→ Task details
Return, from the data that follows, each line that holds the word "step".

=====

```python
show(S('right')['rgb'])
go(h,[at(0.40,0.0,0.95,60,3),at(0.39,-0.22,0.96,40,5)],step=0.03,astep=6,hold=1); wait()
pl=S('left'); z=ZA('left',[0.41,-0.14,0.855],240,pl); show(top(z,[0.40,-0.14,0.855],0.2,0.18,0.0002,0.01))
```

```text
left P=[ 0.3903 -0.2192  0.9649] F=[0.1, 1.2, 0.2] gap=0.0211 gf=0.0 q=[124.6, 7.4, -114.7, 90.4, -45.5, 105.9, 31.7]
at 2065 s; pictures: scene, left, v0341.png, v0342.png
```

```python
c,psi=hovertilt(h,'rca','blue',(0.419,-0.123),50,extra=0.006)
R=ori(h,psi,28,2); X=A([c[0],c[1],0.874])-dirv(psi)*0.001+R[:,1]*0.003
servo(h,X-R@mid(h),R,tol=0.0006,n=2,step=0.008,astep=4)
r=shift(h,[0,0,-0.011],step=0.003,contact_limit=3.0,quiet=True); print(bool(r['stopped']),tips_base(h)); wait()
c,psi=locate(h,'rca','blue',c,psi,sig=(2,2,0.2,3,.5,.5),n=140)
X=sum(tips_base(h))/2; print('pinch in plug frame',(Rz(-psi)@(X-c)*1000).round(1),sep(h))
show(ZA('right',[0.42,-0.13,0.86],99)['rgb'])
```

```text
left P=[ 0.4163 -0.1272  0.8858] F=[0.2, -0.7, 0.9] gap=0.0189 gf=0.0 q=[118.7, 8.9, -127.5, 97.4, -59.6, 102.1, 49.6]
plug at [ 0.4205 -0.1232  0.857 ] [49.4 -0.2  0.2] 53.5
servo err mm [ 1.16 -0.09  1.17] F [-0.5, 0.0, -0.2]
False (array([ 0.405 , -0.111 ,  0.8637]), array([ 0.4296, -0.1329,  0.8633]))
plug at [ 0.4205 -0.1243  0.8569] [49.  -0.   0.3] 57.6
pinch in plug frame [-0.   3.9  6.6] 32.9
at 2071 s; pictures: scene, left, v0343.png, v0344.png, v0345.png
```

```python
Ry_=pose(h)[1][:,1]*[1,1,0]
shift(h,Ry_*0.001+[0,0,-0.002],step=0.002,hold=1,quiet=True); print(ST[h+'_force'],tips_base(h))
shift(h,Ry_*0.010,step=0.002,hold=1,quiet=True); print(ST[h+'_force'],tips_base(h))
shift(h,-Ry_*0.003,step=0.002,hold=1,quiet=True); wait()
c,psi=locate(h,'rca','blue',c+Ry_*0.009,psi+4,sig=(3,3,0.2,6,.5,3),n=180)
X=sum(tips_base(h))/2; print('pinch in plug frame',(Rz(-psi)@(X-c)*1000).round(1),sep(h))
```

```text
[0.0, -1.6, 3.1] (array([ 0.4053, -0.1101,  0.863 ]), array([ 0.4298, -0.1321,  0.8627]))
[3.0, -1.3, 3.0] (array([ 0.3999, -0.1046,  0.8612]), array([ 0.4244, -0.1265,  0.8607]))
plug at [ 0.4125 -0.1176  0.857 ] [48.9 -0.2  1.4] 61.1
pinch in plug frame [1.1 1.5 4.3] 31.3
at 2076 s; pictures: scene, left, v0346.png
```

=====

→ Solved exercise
go(h,[at(0.40,0.0,0.95,60,3),at(0.39,-0.22,0.96,40,5)],step=0.03,astep=6,hold=1); wait()
servo(h,X-R@mid(h),R,tol=0.0006,n=2,step=0.008,astep=4)
r=shift(h,[0,0,-0.011],step=0.003,contact_limit=3.0,quiet=True); print(bool(r['stopped']),tips_base(h)); wait()
shift(h,Ry_*0.001+[0,0,-0.002],step=0.002,hold=1,quiet=True); print(ST[h+'_force'],tips_base(h))
shift(h,Ry_*0.010,step=0.002,hold=1,quiet=True); print(ST[h+'_force'],tips_base(h))
shift(h,-Ry_*0.003,step=0.002,hold=1,quiet=True); wait()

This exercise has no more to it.